Pineapple Jalapeño Grilled Chicken Thighs
Sweet, smoky, and just a touch spicy, these grilled chicken thighs are kissed with pineapple and a hint of jalapeño.
Total: 35 minPrep: 15 minCook: 20 min4 servingsDifficulty: Easy⭐ 4.7 (125+ ratings)$
Ingredients
Servings:
- 8 bone-in, skin-on chicken thighs
- 1/2 cup pineapple juice
- 2 tablespoons olive oil
- 2 tablespoons lime juice
- 1 teaspoon ground cumin
- 1 teaspoon smoked paprika
- 1 medium jalapeño, minced (seeds removed for less heat)
- 2 cloves garlic, minced
- 1 teaspoon salt
- 1/2 teaspoon black pepper
- 1/4 cup fresh cilantro, chopped
- 1/2 teaspoon chili powder (optional)
Steps
- 1 In a medium bowl, whisk together pineapple juice, olive oil, lime juice, cumin, smoked paprika, minced jalapeño, garlic, salt, black pepper, and chili powder if using.
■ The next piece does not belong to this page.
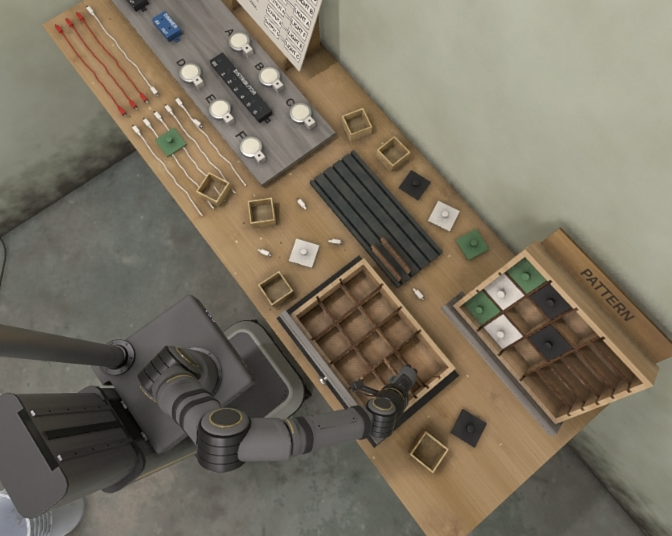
- 2 Add the chicken thighs to the marinade, ensuring they're well coated. Cover and refrigerate for at least 30 minutes or up to 4 hours.
- 3 Preheat grill to medium-high heat.
- 4 Remove chicken from marinade and shake off excess. Discard remaining marinade.
- 5 Grill the chicken, skin-side down first, for about 5-6 minutes per side, or until the internal temperature reaches 165°F.
- 6 During the last few minutes of grilling, sprinkle with chopped cilantro.
- 7 Remove from grill and let rest for 5 minutes before serving.
Equipment
- Grill
- Tongs
- Instant-read thermometer
Variations
- For a smokier flavor, add a chipotle pepper in adobo sauce to the marinade.
Substitutions
- If fresh jalapeños are unavailable, use 1 teaspoon of jalapeño powder or hot sauce to taste.
Pairings
- Grilled pineapple slices
- Cilantro lime rice
- Black beans
Nutrition
Calories:
320 kcal
Fat:
18g fat
Carbs:
8g carbohydrates
Protein:
30g protein
Fiber:
1g fiber
Sugar:
6g sugar
Sodium:
450mg sodium
Tips
- For extra flavor, grill pineapple slices alongside the chicken and serve on top.
- If you prefer boneless thighs, adjust the cooking time accordingly.
Storage
Store in an airtight container in the refrigerator for up to 3 days. Reheat in a 350°F oven until warmed through.
Freezing: Freezes well for up to 3 months. Thaw overnight in the refrigerator and reheat in the oven.
Serving Suggestions
- Serve with a fresh mango salsa or a simple avocado salad.
- Pairs well with grilled corn on the cob.
FAQ
Can I use chicken breasts instead?
Yes, but monitor cooking times closely as they can dry out faster.
How spicy is this dish?
Mildly spicy; adjust the amount of jalapeño to your preference.